U.S. in wrong direction on anti-virus fight, warns Fauci

Fauci

BEIJING, July 28 (Xinhua) -- The United States is heading "in the wrong direction" as the country scrambles to fight a new surge of COVID-19 cases because of the Delta variant and a large number of unvaccinated people, Anthony Fauci, White House chief medical advisor, has warned.

"We are going in the wrong direction," the top infectious disease expert told CNN on Sunday.

According to Fauci, the latest surge in new cases was caused by the highly virulent Delta variant, as well as the large unvaccinated population of the nation.

"It is really a pandemic among the unvaccinated, so this is an issue predominantly among the unvaccinated, which is the reason why we are out there, practically pleading with the unvaccinated people to go out and get vaccinated," said Fauci.

While the United States still has the highest number of confirmed cases, India had surpassed America in terms of new daily cases in the past few weeks. However, as infections started to stagnate in India, the United States again surpassed India's tally of new cases.

According to official data, the United States on Monday reported a staggering seven-day average of 52,000 infections. The figures have pushed America's tally of new daily infections past India's, according to Yahoo News.

A new study also found that the U.S. total number of COVID-19 infections may have been undercounted by as much as 60 percent.

According to a study by researchers at the University of Washington, as many as 65 million Americans may have already been infected.
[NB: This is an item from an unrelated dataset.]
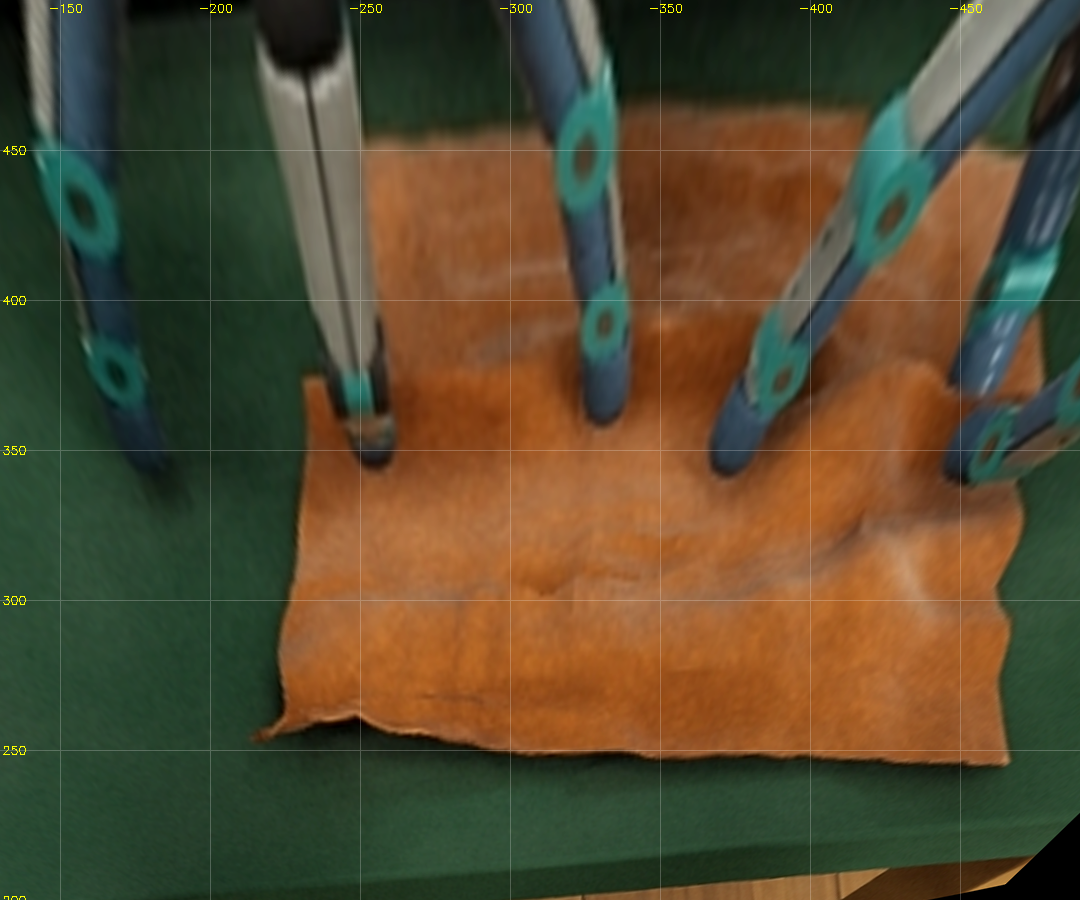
As of Tuesday, the total confirmed cases of the pandemic surpassed 34.6 million, while the country's death toll amounted to over 611,410, according to data from Johns Hopkins University.
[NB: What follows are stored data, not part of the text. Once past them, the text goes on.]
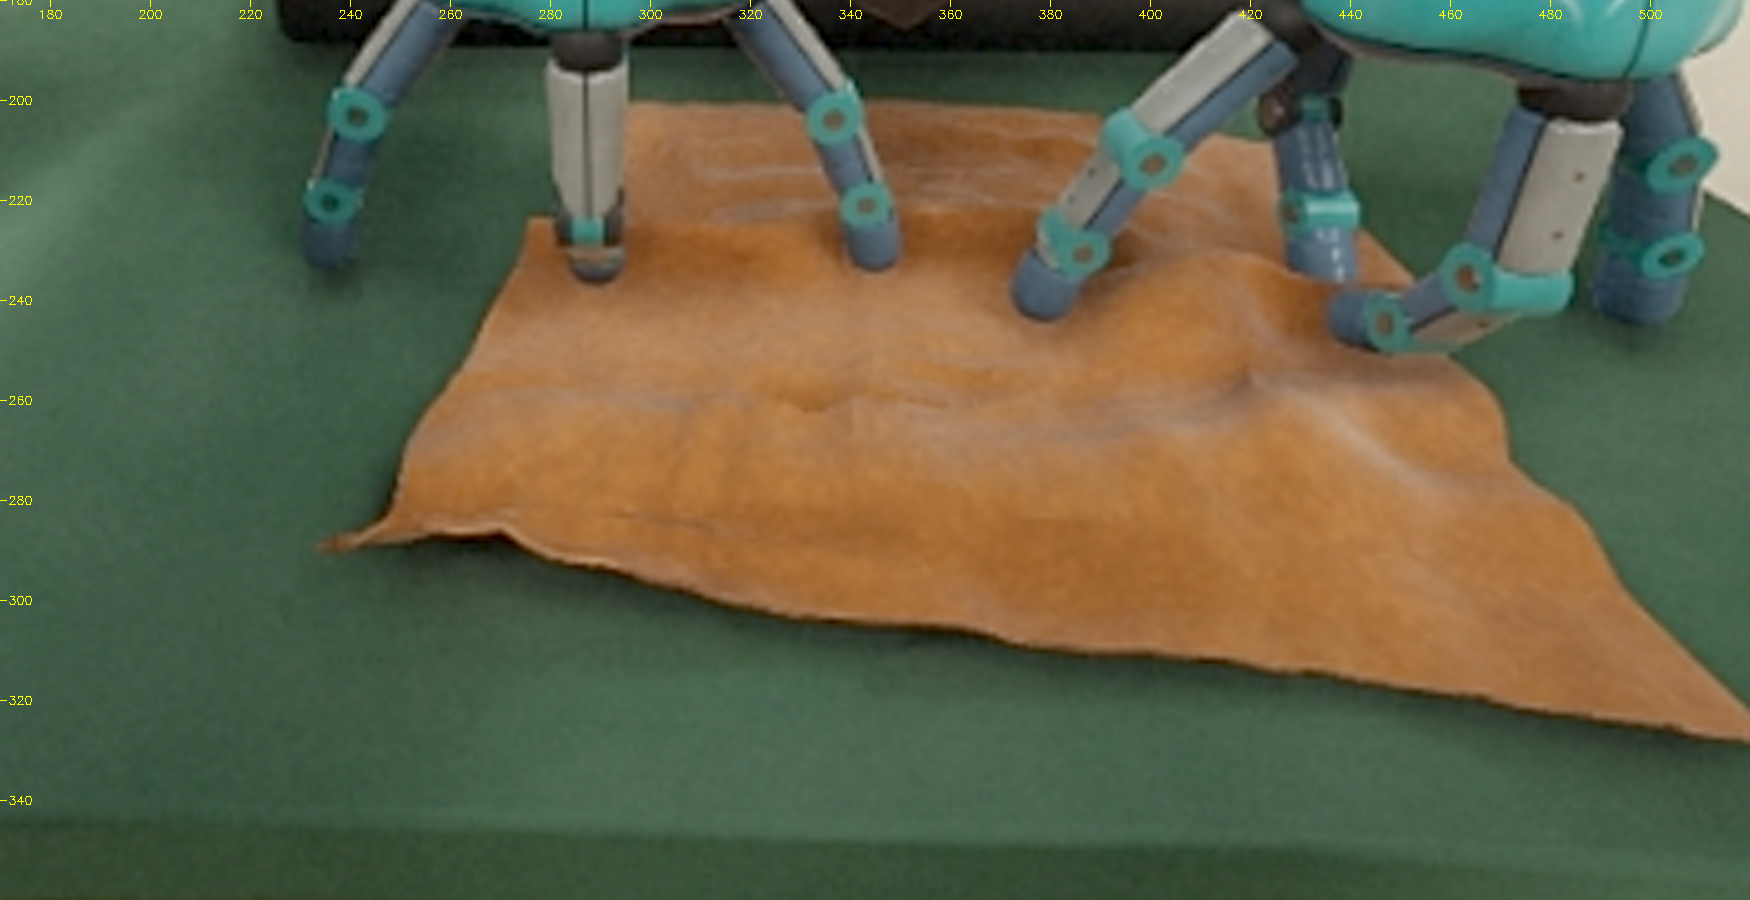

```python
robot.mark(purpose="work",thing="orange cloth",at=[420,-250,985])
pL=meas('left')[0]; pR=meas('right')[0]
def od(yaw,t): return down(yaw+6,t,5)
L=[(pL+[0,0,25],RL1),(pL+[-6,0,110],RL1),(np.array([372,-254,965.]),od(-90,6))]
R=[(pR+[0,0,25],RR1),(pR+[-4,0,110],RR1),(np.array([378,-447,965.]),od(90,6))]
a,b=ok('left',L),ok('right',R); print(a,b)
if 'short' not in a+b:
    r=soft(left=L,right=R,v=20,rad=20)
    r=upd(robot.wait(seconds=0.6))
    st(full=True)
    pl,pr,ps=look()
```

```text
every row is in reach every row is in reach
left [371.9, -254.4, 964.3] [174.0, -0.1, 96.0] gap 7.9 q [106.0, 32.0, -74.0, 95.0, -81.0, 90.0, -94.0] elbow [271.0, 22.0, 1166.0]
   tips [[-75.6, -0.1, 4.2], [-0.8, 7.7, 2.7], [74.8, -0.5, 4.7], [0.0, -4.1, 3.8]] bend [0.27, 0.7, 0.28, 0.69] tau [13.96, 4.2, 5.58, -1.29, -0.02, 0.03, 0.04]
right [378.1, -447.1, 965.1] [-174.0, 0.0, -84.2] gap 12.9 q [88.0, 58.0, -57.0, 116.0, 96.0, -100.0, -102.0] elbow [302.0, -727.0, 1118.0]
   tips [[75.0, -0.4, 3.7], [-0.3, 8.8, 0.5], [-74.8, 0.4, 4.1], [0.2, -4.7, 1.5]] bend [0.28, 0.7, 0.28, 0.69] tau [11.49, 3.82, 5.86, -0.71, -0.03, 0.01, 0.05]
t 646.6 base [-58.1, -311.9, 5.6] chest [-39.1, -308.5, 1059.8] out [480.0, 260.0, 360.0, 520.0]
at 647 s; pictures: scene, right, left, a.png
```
Last week, 48 states have a seven-day average of new cases at least 10 percent higher than the week before. In 34 of those states, the rate of new cases increased by more than 50 percent, said the university.

Meanwhile, Fauci has recently defended the natural origin theory of the novel coronavirus on several occasions.

On July 17, Fauci told CNN that "the most likely explanation is a natural evolution from an animal reservoir to a human."

He had also repeatedly cited a scientific paper that largely dismissed the possibility that the coronavirus escaped from a lab, according to media reports.

According to the weekly magazine Washington Examiner, in the paper, titled "The Origins of SARS-CoV-2: A Critical Review," a group of 20 internationally renowned virologists and evolutionary biologists from all over the world note that theories about a lab leak are almost all based on coincidence, not hard evidence.

Fauci was recently found to express his belief in natural origin theory of the novel coronavirus in his exchanges of emails with British zoologist Peter Daszak.

According to reports by Buzzfeed, Daszak thanked Fauci in an email on April 18, 2020, for "publicly standing up and stating that the scientific evidence supports a natural origin for COVID-19 from a bat-to-human spillover."

"From my perspective, your comments are brave, and coming from your trusted voice, will help dispel the myths being spun around the virus's origins," Daszak wrote then.